1. Permission flow — Path A (auto-handle, wire-format frozen)

OpencodeServeClient handles permission.asked internally. It does not surface to the frontend, and it does not yield a RequestPermissionRequest event to the consumer.

In production, Onyx-generated opencode.json already pins *: allow for every tool category we use (sandbox/util/opencode_config.py:build_opencode_config). Permission asks therefore should never fire. If one does, that means opencode has introduced a new permission category we haven't configured yet — treat it as a config-drift bug.

Behavior:

  • Default response: auto-allow (POST /session/.../permissions/{id} body {"response": "once"}). Matches today's ACP-path behavior (opencode never asked because everything was wide open).
  • Telemetry: log at WARN with the permission type and patterns, plus an ERROR-level metric increment. This gives us a loud signal that opencode_config.py needs updating.
  • Internal method: OpencodeServeClient._auto_respond_permission(permission_id) — private; not part of the public API.

Path B (real user approvals UI) is a product feature, not a migration requirement. Defer.

2. OPENCODE_SERVER_PASSWORD source — per-pod K8s Secret

Each sandbox pod gets its own Secret containing a freshly generated password, mounted as OPENCODE_SERVER_PASSWORD env on the sandbox container. The sandbox manager generates the password and creates the Secret as part of provision(), alongside the existing ONYX_PAT Secret it already manages.

Why not a cluster-wide derived secret:

  • Lateral movement: if an agent inside one sandbox can exfiltrate the cluster secret, it knows every sandbox's password. Per-pod containment limits the blast radius to one sandbox.
  • We already do per-pod Secret provisioning for ONYX_PAT; reusing the pattern keeps the K8s manager symmetric.
  • Operational overhead is ~10 lines of kubernetes.client.V1Secret creation, and the existing cleanup path (pod delete cascades to Secret) handles teardown.

OpencodeServeClient's constructor accepts password: str | None (None for dev/local). Where the password comes from is the sandbox manager's problem, not the client's.

3. Multi-replica concurrency — no lock; handle 409 in client

Realistic concurrent paths are rare (two-tab user; scheduled task vs. user). Opencode's session.status: busy state strongly implies its prompt_async endpoint serializes per-session — it'll either queue the second prompt or reject with 409.

The client's send_message handles a non-2xx from prompt_async as a soft signal:

  • 409 Conflict (session busy) → wait for the next session.idle event on the /event stream (max 30s), then retry prompt_async once. After one retry, surface as Error.
  • Any other non-2xx → yield Error(code=status, message=body) and end.
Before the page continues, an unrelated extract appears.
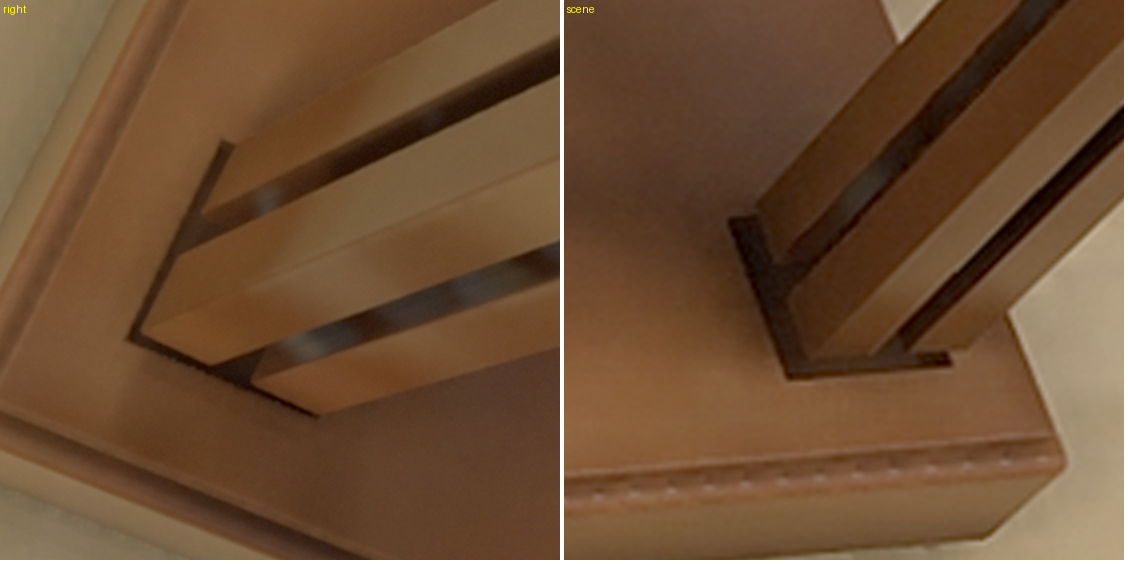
Add a counter metric opencode_serve_busy_retries so we can see if this ever fires in prod. If it does fire often, upgrade to a Redis lock — but defer until empirical signal demands it.
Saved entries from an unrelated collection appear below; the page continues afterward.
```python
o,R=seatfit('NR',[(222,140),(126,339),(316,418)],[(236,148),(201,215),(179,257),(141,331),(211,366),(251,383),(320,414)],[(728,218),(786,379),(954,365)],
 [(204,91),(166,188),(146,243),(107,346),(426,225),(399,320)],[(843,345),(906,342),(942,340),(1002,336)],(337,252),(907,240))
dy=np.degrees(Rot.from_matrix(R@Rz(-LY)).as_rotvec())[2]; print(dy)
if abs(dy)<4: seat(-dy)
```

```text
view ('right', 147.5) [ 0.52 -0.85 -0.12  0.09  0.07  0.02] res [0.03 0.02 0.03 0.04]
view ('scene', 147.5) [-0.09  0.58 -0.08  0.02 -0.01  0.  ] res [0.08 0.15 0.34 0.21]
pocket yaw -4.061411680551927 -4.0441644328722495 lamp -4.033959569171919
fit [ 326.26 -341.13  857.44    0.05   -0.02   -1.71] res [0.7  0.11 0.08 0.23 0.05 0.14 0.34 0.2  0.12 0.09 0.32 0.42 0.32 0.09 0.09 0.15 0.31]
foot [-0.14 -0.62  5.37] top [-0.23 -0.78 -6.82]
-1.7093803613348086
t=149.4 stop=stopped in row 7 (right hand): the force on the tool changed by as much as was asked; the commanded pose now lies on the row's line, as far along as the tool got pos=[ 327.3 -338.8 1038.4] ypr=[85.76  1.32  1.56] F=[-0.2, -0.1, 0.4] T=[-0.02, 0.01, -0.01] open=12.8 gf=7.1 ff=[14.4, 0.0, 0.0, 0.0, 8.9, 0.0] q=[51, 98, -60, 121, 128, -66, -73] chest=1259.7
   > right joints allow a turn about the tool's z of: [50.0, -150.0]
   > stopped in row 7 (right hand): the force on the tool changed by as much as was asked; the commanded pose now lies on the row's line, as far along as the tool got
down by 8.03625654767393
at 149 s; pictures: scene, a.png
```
4. Token usage / cost capture — new LLMFlow.OPENCODE_TURN span

The terminator message.updated payload carries everything needed for cost observability:

json
"cost": 0.00107985,
"tokens": {"total": ..., "input": ..., "output": ..., "reasoning": ..., "cache": {"read": ..., "write": ...}},
"modelID": "gpt-4o-mini",
"providerID": "openai"

Implementation:

  1. Add OPENCODE_TURN to LLMFlow enum in backend/onyx/tracing/flows.py.
  2. In send_message, open a generation span via traced_llm_call(flow=LLMFlow.OPENCODE_TURN, model=…, provider=…) at the start of the turn. model/provider come from opencode.json config (passed into the client by the sandbox manager) or are filled in from the first session.next.model.switched event.
  3. On terminator, set span attributes cost, tokens.input, tokens.output, tokens.total, tokens.reasoning, tokens.cache.read, tokens.cache.write and close.
  4. No span fields for per-token latency — opencode is making the underlying LLM call, not us. Aggregate cost/tokens is the observability we have.

This is a parallel work item: doesn't block the client library landing behind the ACP_TRANSPORT=serve flag, but must land before flipping the flag on in prod (otherwise we lose cost telemetry during the transition).

Open questions remaining

None for the client library itself. The remaining decisions are out of scope (e.g., when to flip the flag, when to delete the ACP code per drop-acp-layer.md).